If nothing else, in high school the condition of the student body often means those schools don't have advanced classes because there isn't sufficient demand for them. I would need very strong evidence to believe that a bright kid who goes to a dangerous high school where advanced calculus, physics, and chemistry are not offered will be on the exactly the same footing heading into college science and math as equivalently bright kids who went to quiet, well-behaved schools where such classes were offered.

And this is to say nothing of the psychological and social effects other than test scores -- why should well-behaved kids, with parents who have the hustle to try for something better, be forced to go to school with kids whose parents don't care, who don't want to be there, who disrupt the learning environment, and who are often actively dangerous? I feel for the latter group of kids, who are the way they are through no fault of their own. But they can be awful to be around -- especially now that many public schools feel hamstrung in applying discipline.

If it truly won't work -- i.e., if well-designed studies truly and consistently show that none of those factors matters, and the kids in terrible schools somehow are graduating at their full individual potential and without psychological scars... then fine.

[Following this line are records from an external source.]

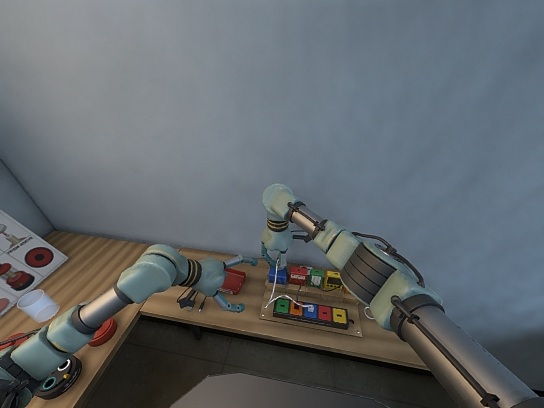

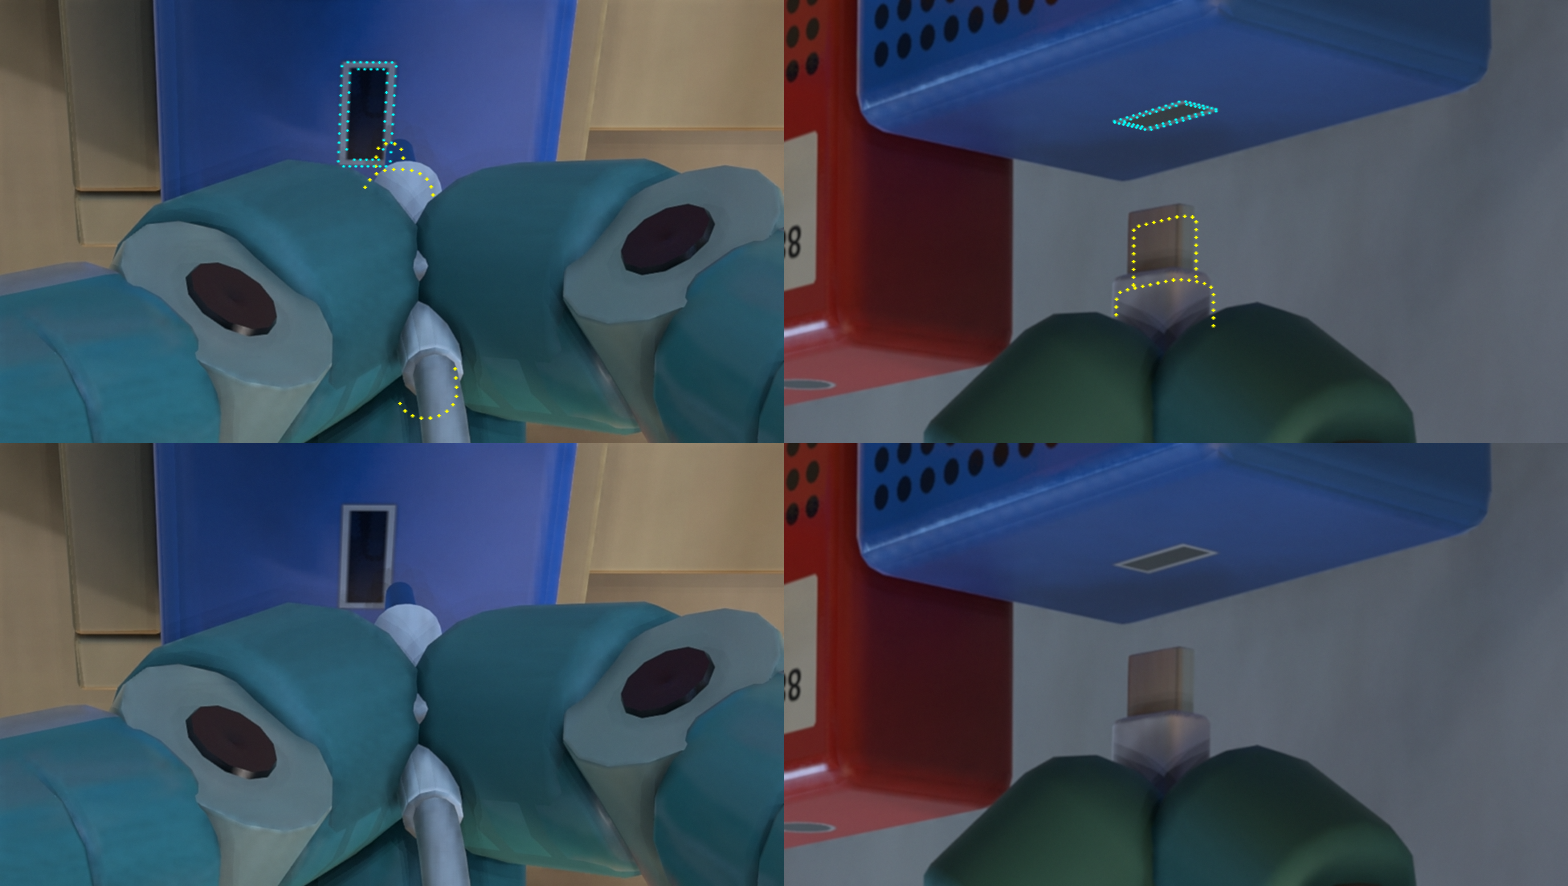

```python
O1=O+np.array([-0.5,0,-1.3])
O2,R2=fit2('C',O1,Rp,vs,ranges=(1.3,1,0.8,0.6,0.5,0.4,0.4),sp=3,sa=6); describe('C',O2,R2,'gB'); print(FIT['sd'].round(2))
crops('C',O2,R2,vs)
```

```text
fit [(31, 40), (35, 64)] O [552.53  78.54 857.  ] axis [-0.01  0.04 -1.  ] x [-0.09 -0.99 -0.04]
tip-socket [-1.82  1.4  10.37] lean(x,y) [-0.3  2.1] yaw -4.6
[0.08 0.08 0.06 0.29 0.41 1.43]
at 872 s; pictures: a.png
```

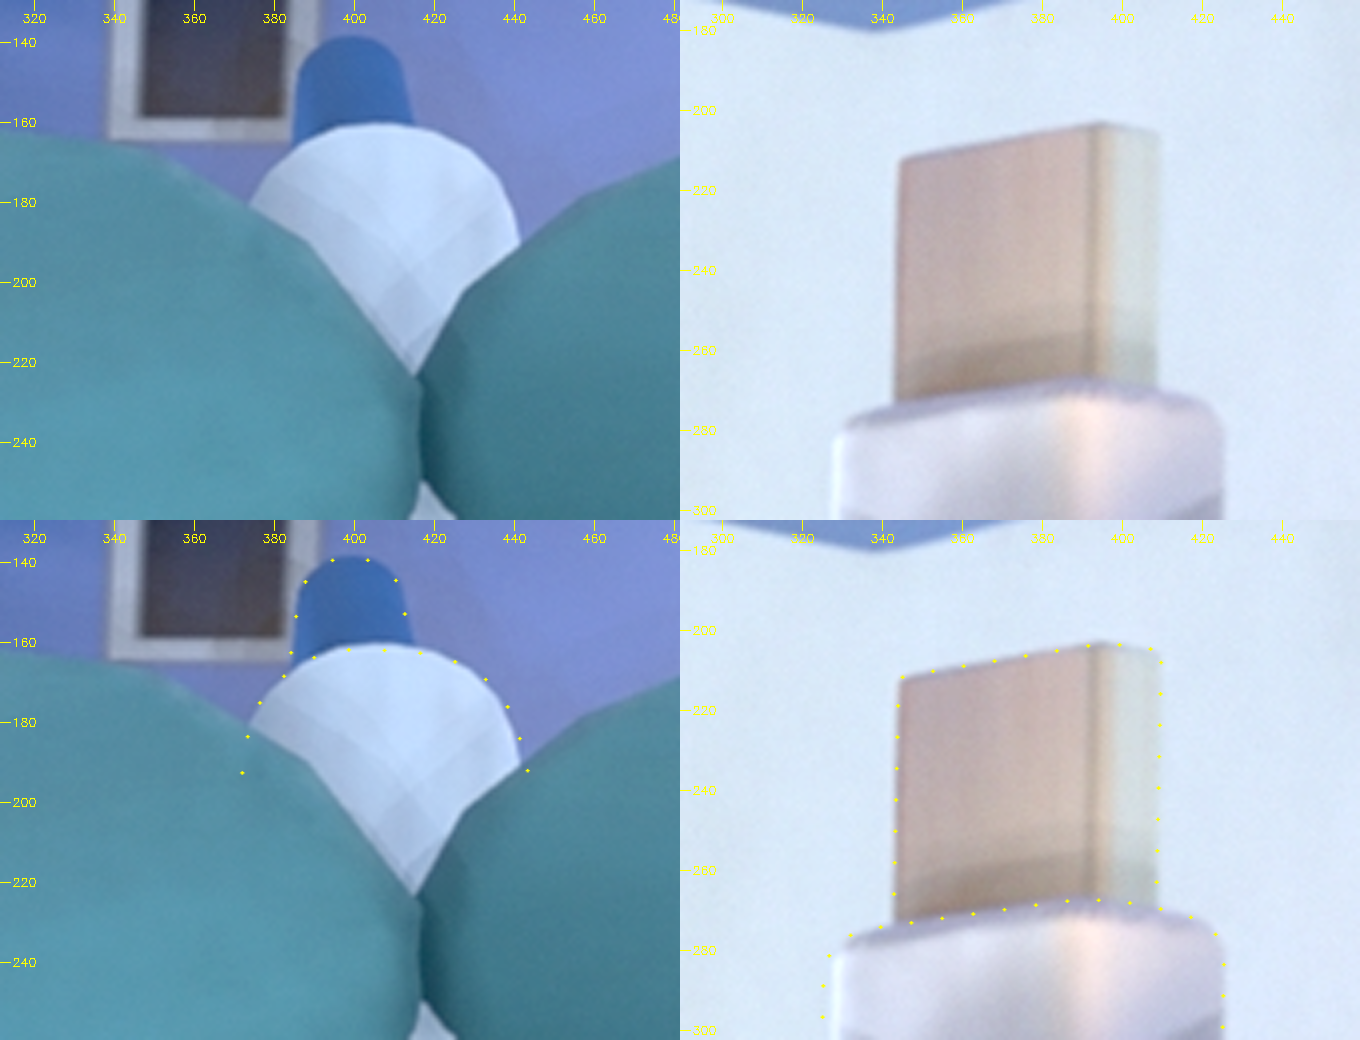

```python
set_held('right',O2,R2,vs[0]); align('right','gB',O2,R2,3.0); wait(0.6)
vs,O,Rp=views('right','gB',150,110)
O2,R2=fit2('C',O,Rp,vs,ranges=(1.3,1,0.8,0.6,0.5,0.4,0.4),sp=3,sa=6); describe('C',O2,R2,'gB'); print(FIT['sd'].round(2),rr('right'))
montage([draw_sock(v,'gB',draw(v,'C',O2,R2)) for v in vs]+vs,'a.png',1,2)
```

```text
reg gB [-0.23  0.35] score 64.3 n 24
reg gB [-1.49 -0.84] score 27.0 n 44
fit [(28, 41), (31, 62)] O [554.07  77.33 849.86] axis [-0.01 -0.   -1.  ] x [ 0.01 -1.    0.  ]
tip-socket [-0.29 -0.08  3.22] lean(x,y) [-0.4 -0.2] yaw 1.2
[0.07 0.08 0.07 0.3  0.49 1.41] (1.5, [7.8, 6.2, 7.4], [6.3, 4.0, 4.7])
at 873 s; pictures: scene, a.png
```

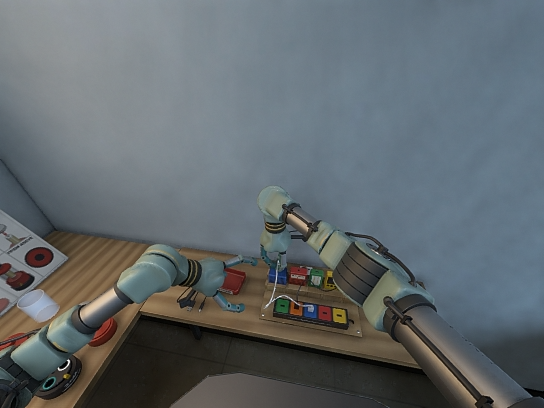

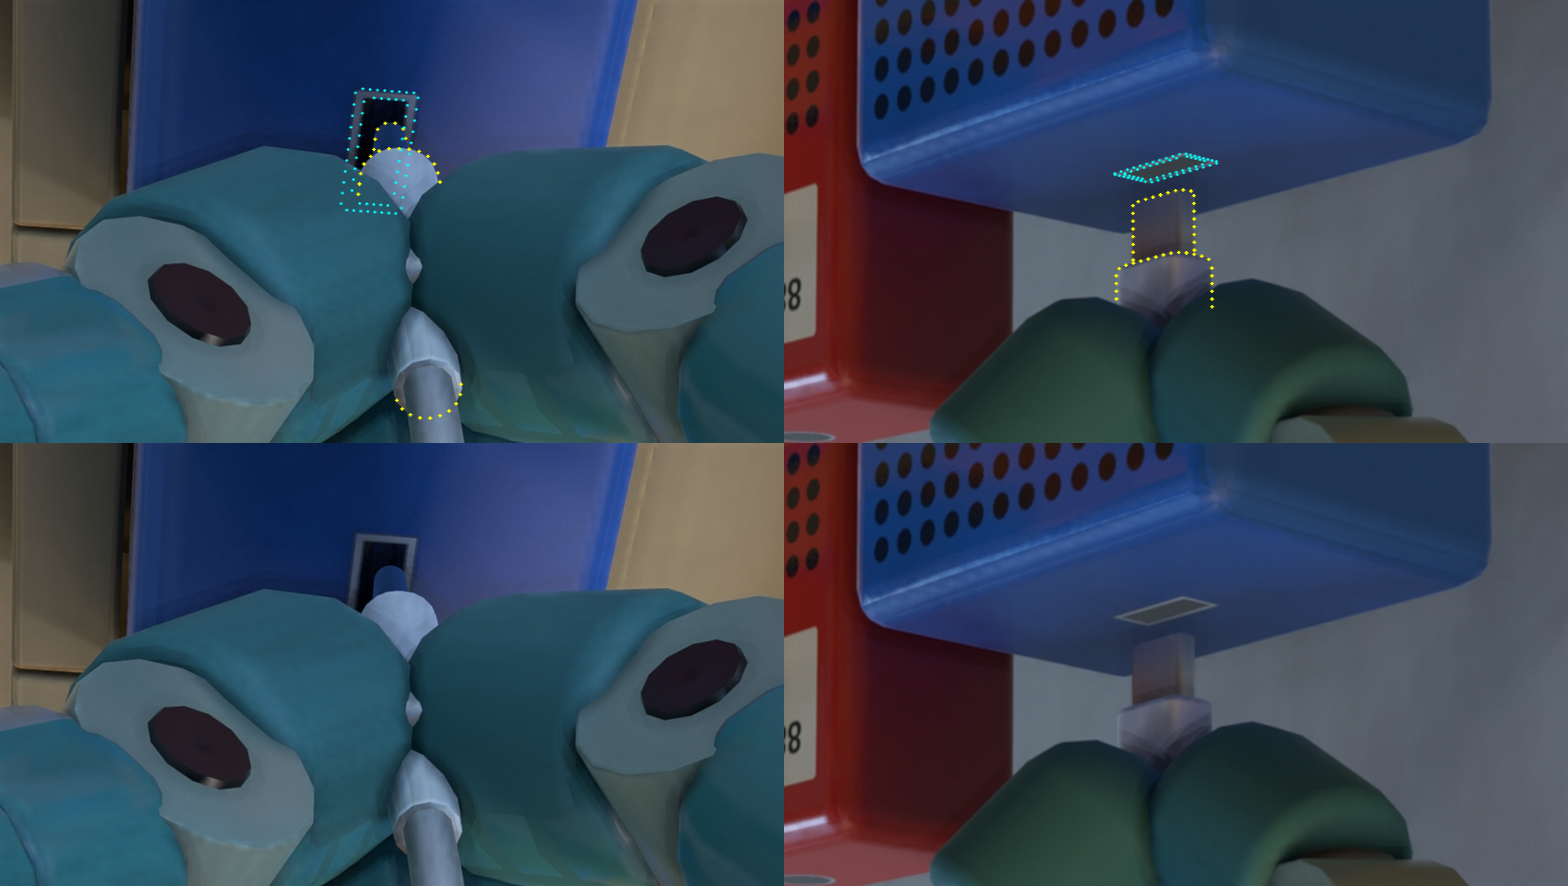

But it seems to me that's the question. Not whether children of middling or low potential will become geniuses in a different school.

And if the answer is that it's morally wrong to abandon the difficult kids, notwithstanding that they ruin learning for the people around them, that's fine, too. But then let's outlaw private education altogether. Rich liberal parents wax poetic about the glorious communal project of public education -- and then they put their kids in Harvard-Westlake and Sidwell Friends. We should also assign all children in a county randomly to schools, so that each school gets its fair share of difficult kids and there are no "good schools" anymore. And no enclaves within larger systems, like Beverly Hills. THEN I would believe people when they say they're committed to solidarity with those kids. Otherwise it often seems to mean that only poor families should stand in solidarity with them.

A final argument might be that it would be cheaper and more efficient to remove the difficult kids from the schools. I think that's politically unpalatable, though.